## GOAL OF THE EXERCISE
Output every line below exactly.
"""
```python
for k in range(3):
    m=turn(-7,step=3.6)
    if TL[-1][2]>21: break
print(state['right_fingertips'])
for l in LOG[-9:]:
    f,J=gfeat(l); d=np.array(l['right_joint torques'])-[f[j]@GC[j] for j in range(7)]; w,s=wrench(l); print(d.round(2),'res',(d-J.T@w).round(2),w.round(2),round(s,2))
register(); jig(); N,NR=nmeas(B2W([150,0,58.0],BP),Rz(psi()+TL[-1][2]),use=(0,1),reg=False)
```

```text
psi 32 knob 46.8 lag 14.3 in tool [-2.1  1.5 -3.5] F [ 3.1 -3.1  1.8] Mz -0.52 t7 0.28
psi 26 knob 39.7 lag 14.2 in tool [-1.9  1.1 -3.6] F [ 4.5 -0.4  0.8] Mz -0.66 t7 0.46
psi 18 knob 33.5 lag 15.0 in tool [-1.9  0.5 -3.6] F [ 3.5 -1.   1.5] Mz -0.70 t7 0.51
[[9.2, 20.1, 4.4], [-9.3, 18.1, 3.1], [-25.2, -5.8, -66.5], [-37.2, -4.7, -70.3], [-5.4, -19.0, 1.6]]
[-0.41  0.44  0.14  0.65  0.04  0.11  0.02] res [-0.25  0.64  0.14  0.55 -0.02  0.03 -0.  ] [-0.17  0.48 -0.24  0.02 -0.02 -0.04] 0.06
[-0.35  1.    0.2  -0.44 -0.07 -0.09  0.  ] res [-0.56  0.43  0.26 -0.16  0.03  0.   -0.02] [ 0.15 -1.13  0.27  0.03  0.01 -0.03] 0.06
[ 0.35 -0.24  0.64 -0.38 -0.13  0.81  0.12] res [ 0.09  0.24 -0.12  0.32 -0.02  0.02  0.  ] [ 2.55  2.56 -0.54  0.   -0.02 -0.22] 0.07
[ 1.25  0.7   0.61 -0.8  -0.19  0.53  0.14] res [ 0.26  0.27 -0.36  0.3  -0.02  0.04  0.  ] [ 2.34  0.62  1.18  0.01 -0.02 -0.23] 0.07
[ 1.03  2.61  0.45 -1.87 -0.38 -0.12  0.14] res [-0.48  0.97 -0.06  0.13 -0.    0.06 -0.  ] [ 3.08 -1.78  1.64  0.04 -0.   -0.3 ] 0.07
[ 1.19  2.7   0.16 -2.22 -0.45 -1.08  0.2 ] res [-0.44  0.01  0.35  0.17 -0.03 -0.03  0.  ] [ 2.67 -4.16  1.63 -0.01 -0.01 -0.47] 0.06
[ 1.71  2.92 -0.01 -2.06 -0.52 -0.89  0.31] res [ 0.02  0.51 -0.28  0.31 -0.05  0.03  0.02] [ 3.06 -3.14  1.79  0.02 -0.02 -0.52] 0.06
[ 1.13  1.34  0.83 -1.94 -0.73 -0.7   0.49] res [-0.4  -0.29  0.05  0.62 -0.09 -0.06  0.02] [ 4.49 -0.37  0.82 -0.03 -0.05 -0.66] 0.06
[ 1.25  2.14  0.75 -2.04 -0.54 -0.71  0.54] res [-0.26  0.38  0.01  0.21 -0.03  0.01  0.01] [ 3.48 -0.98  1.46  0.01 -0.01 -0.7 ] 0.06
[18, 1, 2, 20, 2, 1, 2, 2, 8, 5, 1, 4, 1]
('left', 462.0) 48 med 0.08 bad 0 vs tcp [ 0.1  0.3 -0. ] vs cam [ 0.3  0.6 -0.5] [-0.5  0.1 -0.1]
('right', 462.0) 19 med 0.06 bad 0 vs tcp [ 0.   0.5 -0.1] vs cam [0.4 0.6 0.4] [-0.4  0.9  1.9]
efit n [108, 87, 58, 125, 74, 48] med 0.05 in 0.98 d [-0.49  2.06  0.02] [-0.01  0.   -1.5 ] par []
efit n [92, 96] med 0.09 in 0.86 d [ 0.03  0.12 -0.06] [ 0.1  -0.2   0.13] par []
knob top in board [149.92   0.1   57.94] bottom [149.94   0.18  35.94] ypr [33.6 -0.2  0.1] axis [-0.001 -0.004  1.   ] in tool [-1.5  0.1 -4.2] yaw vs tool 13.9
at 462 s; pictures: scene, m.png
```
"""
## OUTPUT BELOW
```python
for k in range(3):
    m=turn(-7,step=3.6)
    if TL[-1][2]>21: break
print(state['right_fingertips'])
for l in LOG[-9:]:
    f,J=gfeat(l); d=np.array(l['right_joint torques'])-[f[j]@GC[j] for j in range(7)]; w,s=wrench(l); print(d.round(2),'res',(d-J.T@w).round(2),w.round(2),round(s,2))
register(); jig(); N,NR=nmeas(B2W([150,0,58.0],BP),Rz(psi()+TL[-1][2]),use=(0,1),reg=False)
```

```text
psi 32 knob 46.8 lag 14.3 in tool [-2.1  1.5 -3.5] F [ 3.1 -3.1  1.8] Mz -0.52 t7 0.28
psi 26 knob 39.7 lag 14.2 in tool [-1.9  1.1 -3.6] F [ 4.5 -0.4  0.8] Mz -0.66 t7 0.46
psi 18 knob 33.5 lag 15.0 in tool [-1.9  0.5 -3.6] F [ 3.5 -1.   1.5] Mz -0.70 t7 0.51
[[9.2, 20.1, 4.4], [-9.3, 18.1, 3.1], [-25.2, -5.8, -66.5], [-37.2, -4.7, -70.3], [-5.4, -19.0, 1.6]]
[-0.41  0.44  0.14  0.65  0.04  0.11  0.02] res [-0.25  0.64  0.14  0.55 -0.02  0.03 -0.  ] [-0.17  0.48 -0.24  0.02 -0.02 -0.04] 0.06
[-0.35  1.    0.2  -0.44 -0.07 -0.09  0.  ] res [-0.56  0.43  0.26 -0.16  0.03  0.   -0.02] [ 0.15 -1.13  0.27  0.03  0.01 -0.03] 0.06
[ 0.35 -0.24  0.64 -0.38 -0.13  0.81  0.12] res [ 0.09  0.24 -0.12  0.32 -0.02  0.02  0.  ] [ 2.55  2.56 -0.54  0.   -0.02 -0.22] 0.07
[ 1.25  0.7   0.61 -0.8  -0.19  0.53  0.14] res [ 0.26  0.27 -0.36  0.3  -0.02  0.04  0.  ] [ 2.34  0.62  1.18  0.01 -0.02 -0.23] 0.07
[ 1.03  2.61  0.45 -1.87 -0.38 -0.12  0.14] res [-0.48  0.97 -0.06  0.13 -0.    0.06 -0.  ] [ 3.08 -1.78  1.64  0.04 -0.   -0.3 ] 0.07
[ 1.19  2.7   0.16 -2.22 -0.45 -1.08  0.2 ] res [-0.44  0.01  0.35  0.17 -0.03 -0.03  0.  ] [ 2.67 -4.16  1.63 -0.01 -0.01 -0.47] 0.06
[ 1.71  2.92 -0.01 -2.06 -0.52 -0.89  0.31] res [ 0.02  0.51 -0.28  0.31 -0.05  0.03  0.02] [ 3.06 -3.14  1.79  0.02 -0.02 -0.52] 0.06
[ 1.13  1.34  0.83 -1.94 -0.73 -0.7   0.49] res [-0.4  -0.29  0.05  0.62 -0.09 -0.06  0.02] [ 4.49 -0.37  0.82 -0.03 -0.05 -0.66] 0.06
[ 1.25  2.14  0.75 -2.04 -0.54 -0.71  0.54] res [-0.26  0.38  0.01  0.21 -0.03  0.01  0.01] [ 3.48 -0.98  1.46  0.01 -0.01 -0.7 ] 0.06
[18, 1, 2, 20, 2, 1, 2, 2, 8, 5, 1, 4, 1]
('left', 462.0) 48 med 0.08 bad 0 vs tcp [ 0.1  0.3 -0. ] vs cam [ 0.3  0.6 -0.5] [-0.5  0.1 -0.1]
('right', 462.0) 19 med 0.06 bad 0 vs tcp [ 0.   0.5 -0.1] vs cam [0.4 0.6 0.4] [-0.4  0.9  1.9]
efit n [108, 87, 58, 125, 74, 48] med 0.05 in 0.98 d [-0.49  2.06  0.02] [-0.01  0.   -1.5 ] par []
efit n [92, 96] med 0.09 in 0.86 d [ 0.03  0.12 -0.06] [ 0.1  -0.2   0.13] par []
knob top in board [149.92   0.1   57.94] bottom [149.94   0.18  35.94] ypr [33.6 -0.2  0.1] axis [-0.001 -0.004  1.   ] in tool [-1.5  0.1 -4.2] yaw vs tool 13.9
at 462 s; pictures: scene, m.png
```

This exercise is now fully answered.